[Footnote 1: Vita di Dante. Milan, 1823, pp. 29, 30.]
[Footnote 2: Vita di Dante, p. 69.]
[Footnote 3: For vita nova in the sense of early life, see Purgatory, xxx. 115, with the comments of Landino and Benvenuto da Imola; and for eta novella in a similar sense, see Canzone xviii. st. 6. Fraticelli, who supports this interpretation, gives these with other examples, but none more to the point. Mr. Joseph Carrow, who had a translation into English of the Vita Nuova, printed at Florence in 1840, entitles his book “The Early Life of Dante Allighieri.” But as giving probability to the meaning to which we incline, see Canzone x. st. 5.

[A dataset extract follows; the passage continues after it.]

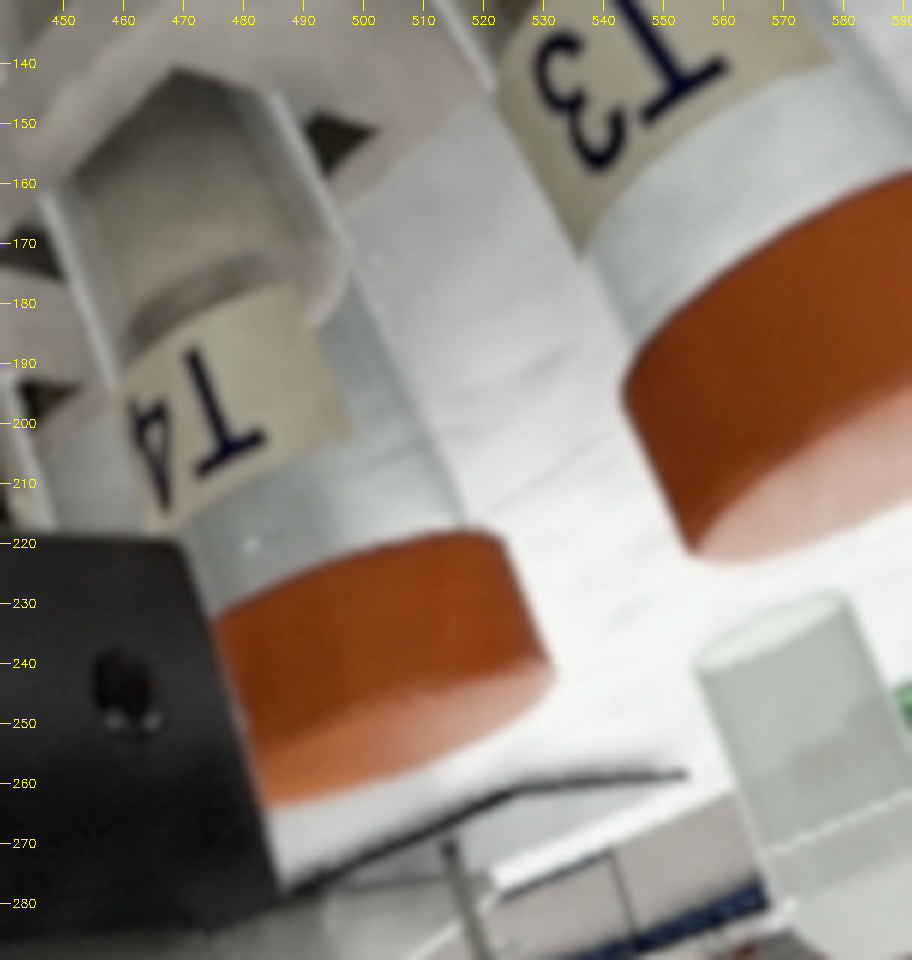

“Lo giorno che costei nel mondo
venne,
Secondo che si trova
Nel libro della mente che vien meno,
La mia persona parvola sostenne
Una passion nova.”
That day when she unto the world attained,
As is found written true
Within the book of my now sinking soul,
Then by my childish nature was sustained
A passion new.
In referring to Dante’s Minor Poems, we shall refer to them as they stand in the first volume of Fraticelli’s edition of the Opere Minore al Dante, Firenze, 1834. There is great need of a careful, critical edition of the Canzoniere of Dante, in which poems falsely ascribed to him should no longer hold place among the genuine. But there is little hope for this from Italy; for the race of Italian commentators on Dante is, as a whole, more frivolous, more impertinent, and duller, than that of English commentators on Shakespeare.]